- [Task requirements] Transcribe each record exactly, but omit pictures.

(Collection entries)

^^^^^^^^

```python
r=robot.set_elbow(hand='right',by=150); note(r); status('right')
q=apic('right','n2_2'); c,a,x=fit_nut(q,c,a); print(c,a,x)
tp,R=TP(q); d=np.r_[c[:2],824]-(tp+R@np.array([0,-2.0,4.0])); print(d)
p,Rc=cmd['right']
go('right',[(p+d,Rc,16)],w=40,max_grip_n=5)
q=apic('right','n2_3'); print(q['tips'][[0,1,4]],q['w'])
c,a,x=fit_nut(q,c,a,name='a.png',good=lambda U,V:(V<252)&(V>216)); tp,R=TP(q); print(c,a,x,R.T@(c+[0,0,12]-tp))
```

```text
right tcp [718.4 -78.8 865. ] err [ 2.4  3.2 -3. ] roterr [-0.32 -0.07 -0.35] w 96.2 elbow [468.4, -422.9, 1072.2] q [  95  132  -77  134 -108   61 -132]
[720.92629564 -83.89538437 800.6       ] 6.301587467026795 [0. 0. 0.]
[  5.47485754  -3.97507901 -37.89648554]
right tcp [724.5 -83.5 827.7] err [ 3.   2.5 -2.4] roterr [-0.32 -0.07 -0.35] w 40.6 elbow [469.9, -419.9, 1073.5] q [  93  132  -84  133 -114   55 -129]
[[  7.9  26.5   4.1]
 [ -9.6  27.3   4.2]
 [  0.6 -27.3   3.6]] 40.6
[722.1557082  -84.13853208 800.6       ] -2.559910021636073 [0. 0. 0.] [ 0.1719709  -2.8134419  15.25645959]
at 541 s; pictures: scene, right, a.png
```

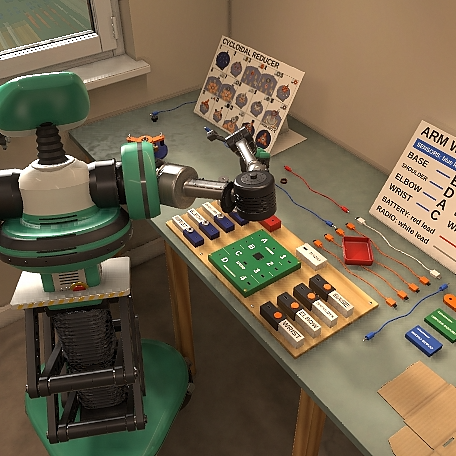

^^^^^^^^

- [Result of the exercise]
```python
r=robot.set_elbow(hand='right',by=150); note(r); status('right')
q=apic('right','n2_2'); c,a,x=fit_nut(q,c,a); print(c,a,x)
tp,R=TP(q); d=np.r_[c[:2],824]-(tp+R@np.array([0,-2.0,4.0])); print(d)
p,Rc=cmd['right']
go('right',[(p+d,Rc,16)],w=40,max_grip_n=5)
q=apic('right','n2_3'); print(q['tips'][[0,1,4]],q['w'])
c,a,x=fit_nut(q,c,a,name='a.png',good=lambda U,V:(V<252)&(V>216)); tp,R=TP(q); print(c,a,x,R.T@(c+[0,0,12]-tp))
```

```text
right tcp [718.4 -78.8 865. ] err [ 2.4  3.2 -3. ] roterr [-0.32 -0.07 -0.35] w 96.2 elbow [468.4, -422.9, 1072.2] q [  95  132  -77  134 -108   61 -132]
[720.92629564 -83.89538437 800.6       ] 6.301587467026795 [0. 0. 0.]
[  5.47485754  -3.97507901 -37.89648554]
right tcp [724.5 -83.5 827.7] err [ 3.   2.5 -2.4] roterr [-0.32 -0.07 -0.35] w 40.6 elbow [469.9, -419.9, 1073.5] q [  93  132  -84  133 -114   55 -129]
[[  7.9  26.5   4.1]
 [ -9.6  27.3   4.2]
 [  0.6 -27.3   3.6]] 40.6
[722.1557082  -84.13853208 800.6       ] -2.559910021636073 [0. 0. 0.] [ 0.1719709  -2.8134419  15.25645959]
at 541 s; pictures: scene, right, a.png
```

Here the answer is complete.